If football clubs go pop, and looking at that chart over half the clubs have zero wiggle room, will we all be living in his world. And will this finally set the miser up to sweep the board?:levylol:
No, we still won't win anything and even worse will spend much less if anything. We definitely need a DOF when action resumes.
 
Yep I agree with your timescales.

I think it might be possible to get the Leagues playing behind closed doors (that will still involve a load of people working in one space and travelling) but for us fans to watch a live game I can't see it happening until Aug '21.

As I typed that something had occurred to me, I fucking hope the illegal streamers are still with us, the monopoly the broadcasters will have over us could be unprecedented and fucked if I'm going to break a habit of a lifetime and stump up paying to watch footy on the Telly (maybe those who have ST's could be given access?).
That would be easy to fix.

Depending on if you have a home or away season ticket. Spurs TV can give those people free access to all games. Same for the other clubs.

It will stop the TV monopoly.
 
Burnley figures they only have a few months left in the kitty.


Perhaps they should have spent less money on getting coffee and smashed avocado toast whilst slagging off Spurs for furloughing staff.


I wonder how smug they will feel come September? "Sorry guys. You're all sacked but at least we didn't do a Spurs"
Burnley have a really poor wage to turnover ratio.

How can you compete with a small stadium and no European football with such a high wage bill?
They are always flirting with relegation. It's a very high risk strategy of they do go down.
I reckon it would have all changed after they got into Europe that season.
 
I think the biggest (and probably best) impact COVID-19 Will have on football, is for all of us, fans of EVERY club to realise we're ALL in the shit together... if football goes down the pan as a result, we're ALL fucked!
Regardless of who you support, if there's no football, then THAT'S it.

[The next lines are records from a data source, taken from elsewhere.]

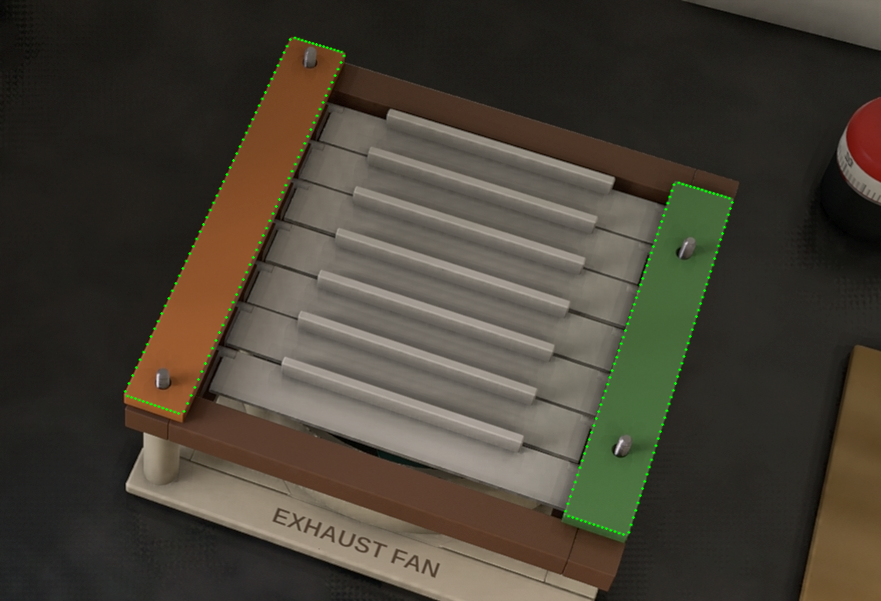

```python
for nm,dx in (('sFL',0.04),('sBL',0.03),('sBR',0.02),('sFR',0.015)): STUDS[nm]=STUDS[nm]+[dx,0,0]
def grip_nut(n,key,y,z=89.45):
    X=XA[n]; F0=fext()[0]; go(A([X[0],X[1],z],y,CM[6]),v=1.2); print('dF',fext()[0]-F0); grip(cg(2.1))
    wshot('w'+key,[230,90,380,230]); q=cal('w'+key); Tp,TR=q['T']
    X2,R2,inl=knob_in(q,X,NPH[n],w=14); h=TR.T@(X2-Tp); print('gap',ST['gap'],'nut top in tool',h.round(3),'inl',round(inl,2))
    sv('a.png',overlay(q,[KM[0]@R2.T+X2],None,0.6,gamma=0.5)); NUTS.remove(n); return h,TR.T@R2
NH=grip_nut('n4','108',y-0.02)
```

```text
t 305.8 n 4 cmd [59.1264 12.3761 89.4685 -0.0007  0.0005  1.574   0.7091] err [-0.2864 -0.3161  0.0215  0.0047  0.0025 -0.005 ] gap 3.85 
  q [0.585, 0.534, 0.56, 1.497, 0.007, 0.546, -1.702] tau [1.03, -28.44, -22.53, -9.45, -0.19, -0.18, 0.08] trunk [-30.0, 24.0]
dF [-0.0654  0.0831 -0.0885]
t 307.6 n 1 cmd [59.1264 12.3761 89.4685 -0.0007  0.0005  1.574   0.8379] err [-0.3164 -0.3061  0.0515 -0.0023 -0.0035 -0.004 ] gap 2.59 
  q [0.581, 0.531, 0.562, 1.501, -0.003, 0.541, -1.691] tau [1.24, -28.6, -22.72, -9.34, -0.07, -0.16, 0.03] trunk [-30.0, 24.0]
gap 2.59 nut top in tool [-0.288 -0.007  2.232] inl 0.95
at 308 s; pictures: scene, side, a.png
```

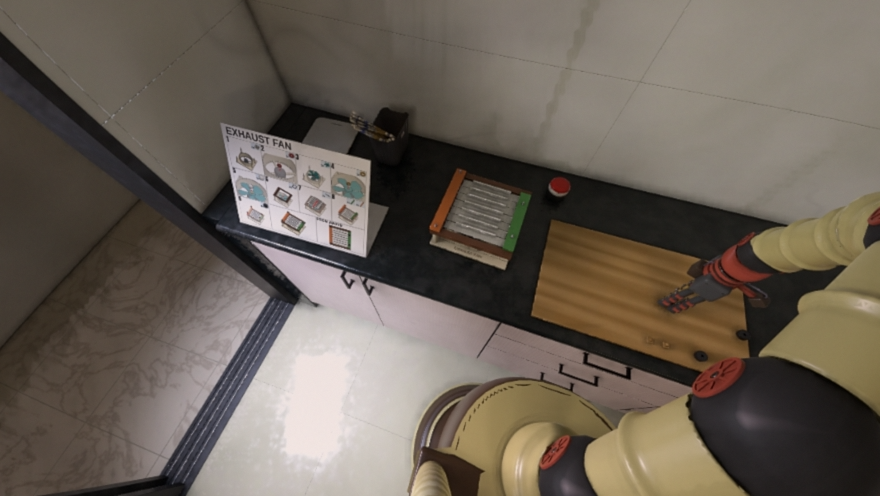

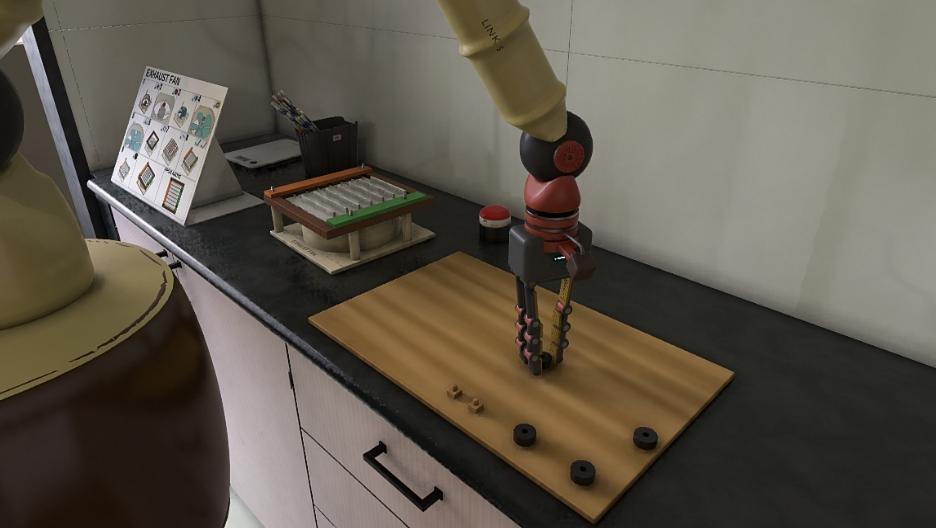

No rivalry, no 'banter' no nerves on a Saturday morning... no ruined weekends 'cos of a dodgy decision... no NOTHING.... we ALL have the same thing to lose...

It's like religious groups fighting amongst eachother... they ALL believe in a Fairy Tale God... they just choose to argue amongst themselves about which Made Up God is best...

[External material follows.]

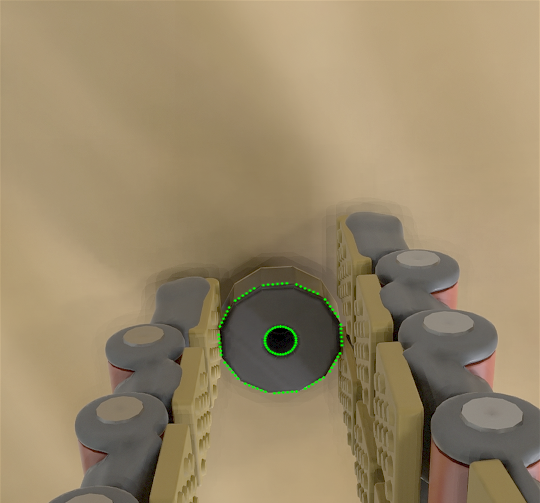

Same with football... people who don't love football will NEVER get it... but we do...we love it, but Will ALWAYS disagree with those who DON'T suppprt OUR team!

But without football, there is none of that.... we're ALL lost, in the same rudderless boat!

Let's stick together, so that as and when football resumes, we can carry on where we left off... and begin hating the 'other lot' again...

Until then, I hope we ALL get through this safely... regardless of who you support.
 
Spurs 39% wages to turnover. How does he get away with it:levywhoa:
Misleading tbf. For the last couple of years we’ve been around 50-55% and in the same ball park as our rivals. Those that are 70, 80% have an unhealthy reliance on TV money to survive.

39% merely reflects a massive spike in revenue due to our CL run, which won’t be replicated. So it is an outlier
 
Apologies if it's already been covered- I haven't read all the thread- but when does anyone think we will actually be able to go to matches again? My feeling is August 2021 at the earliest but I'm praying that I'm wrong, and I may be being purposefully negative so I don't get disappointed.

The vaccine could apparently take years. It will take a long time before any kind of 'herd immunity' is built up. The lockdown will end but there will be a second wave; I think restrictions will go back and forth but attending matches will be one of the last things to be lifted seeing as it appears to be a real breeding ground for the virus to be spread. Unless they are very quick in making and distributing a successful vaccine, I think the best option is intensive testing and monitoring, and if we manage to sort this out, maybe my prediction will prove wrong.




I'm not sure football could survive as a spectacle worth watching for that length of time with no spectators.

Croatia v England in 2018 was played behind closed doors and it was awful, I gave up midway through the first half.

I'm sure some diehards will watch on TV but I bet a huge number won't be bothered after a little while so subscriptions will nosedive.